Die Studiobühne zeigt Yasmina Reza
Das ist Kunst. – Das ist Kunst? Zwei Sätze, zwei Meinungen. Und bei einer weißen Leinwand gehen die Meinungen schon mal auseinander. Besonders in dem Stück von Yasmina Reza. „Kunst“ zeigte die Studiobühne Erlangen letztes Wochenende am Treffpunkt Röthelheimpark unter der Regie von Katharina Schliedermann und Matthias Nadler.
Schwarz-weiß ist das Bühnenbild. Ein weißer Stuhl links, ein weißer Sessel rechts und eine weiße Bank hinten vor der schwarzen Wand. Jemand betritt die Bühne. Er erzählt uns von seinem Freund Serge, der sich ein Bild gekauft hat. Er möge die Kunst, sagt er. Er ist Marc (David Becker), trägt ein kariertes Hemd mit lockerem Anzug, in dessen Taschen noch oft eine Pillendose zum Vorschein kommen wird. Marc wird sich noch furchtbar über seinen Freund Serge aufregen.
Dann kommt Serge (Matthias Maser) auf die Bühne – er trägt weiße Jeans und weiße Baumwollhandschuhe und in seinen Händen eine große weiße Leinwand. „Teuer?“, fragt Marc. „Hunderttausend.“, antwortet Serge und stellt es hinten vor die schwarze Wand.
Marc mag es nicht, das Kunstwerk. Hunderttausend für diese weiße Scheiße, sagt er. Und Serge mag es nicht, dass Marc es nicht mag. Fassungslos zerrt Marc den dritten Freund, Yvan, mit herbei. Der kleine, zappelige, kindliche und selbstlose Papierwarenhändler ist so gespannt auf das Bild , dass er seine Caprisonne in der Hand zerquetscht, als Serge ihn endlich fragt, ob er es sehen wolle. Und so stehen sie zu dritt vor dem weißen Bild, sehen mal Streifen, mal Farben; für Serge ist es keineswegs weiß, Marc kann gar nicht mehr hinsehen.
Hin und wieder hält eine Figur die Szene an, tritt an die Rampe und kommentiert.

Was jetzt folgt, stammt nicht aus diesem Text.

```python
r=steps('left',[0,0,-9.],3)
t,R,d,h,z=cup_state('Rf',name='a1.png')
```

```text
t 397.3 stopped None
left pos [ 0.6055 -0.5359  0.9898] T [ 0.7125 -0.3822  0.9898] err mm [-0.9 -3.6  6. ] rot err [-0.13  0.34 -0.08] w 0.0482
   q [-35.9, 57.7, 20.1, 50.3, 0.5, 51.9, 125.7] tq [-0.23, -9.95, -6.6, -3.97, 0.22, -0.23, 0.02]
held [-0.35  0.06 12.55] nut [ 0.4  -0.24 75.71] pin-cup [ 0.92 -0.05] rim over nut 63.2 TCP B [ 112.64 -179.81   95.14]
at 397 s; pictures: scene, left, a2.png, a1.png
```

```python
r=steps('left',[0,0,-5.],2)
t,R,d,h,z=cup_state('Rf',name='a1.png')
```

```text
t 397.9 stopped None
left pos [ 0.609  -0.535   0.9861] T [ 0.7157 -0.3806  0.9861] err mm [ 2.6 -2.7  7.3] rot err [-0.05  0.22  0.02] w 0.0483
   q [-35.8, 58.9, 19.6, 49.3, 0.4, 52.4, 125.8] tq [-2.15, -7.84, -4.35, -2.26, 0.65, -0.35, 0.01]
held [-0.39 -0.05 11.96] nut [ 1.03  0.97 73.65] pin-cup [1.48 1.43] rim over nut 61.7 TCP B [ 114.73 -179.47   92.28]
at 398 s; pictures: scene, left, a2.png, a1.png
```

Anfängliche Bemerkungen werden zu Lästern und bald zu Wutausbrüchen – ein teures weißes Kunstwerk wird zur persönlichen Angriffsplattform und dabei geht es bald längst nicht mehr nur über Kunstgeschmack.
Yvan (Andreas Pommer) kommt eine Dreiviertelstunde zu spät zum verabredeten Abendessen. In einem Redeschwall versucht er sich zu rechtfertigen, aufgebracht hüpft er wie ein Frosch über die Bühne, seine Stimme überschlägt sich, er ringt nach Luft und redet weiter. Seine Frau, die bevorstehende Hochzeit und die bösen Schwieger- und Stiefeltern vermischen sich in einer Art Comedy-Nummer, wie wir sie von Michael Mittermeier gewohnt sind.
Mit dem Gemecker der anderen zwei beginnt ein großer Klagechor, der lang verschwiegene Wahrheiten ans Licht bringt. Dass sie die Frauen der anderen hassen und ihre Freundschaft sowieso bloß auf Überlegenheitsgefühlen entstanden ist. Als ihnen schließlich die Worte fehlen, ergreifen sie die Tat. Doch selbst die handfeste Prügelei beendet den Streit nicht: Während Serge und Marc munter weitermachen, hat sich der kleine Yvan auf einen Stuhl geflüchtet und plappert in eine Schnapsflasche, die er sich ans Ohr hält, um sein geplatztes Trommelfell zu kühlen.
Aussicht auf Besserung bietet sich erst, als alle erschöpft im Kreis sitzen und Oliven aus einem Glas auf dem Boden naschen. Wieder ist Yvan so erschrocken, dass die Olivenkerne in seiner Hand auf den Boden purzeln, als Serge Marc schließlich einen Filzstift gibt und auffordernd auf die weiße Leinwand zeigt. Ein blaues Strichmännchen auf dem Weiß hat nun den Streit besiegelt und beendet das Stück, nachdem die Figuren an der Rampe abspannmäßig den Schluss kommentieren.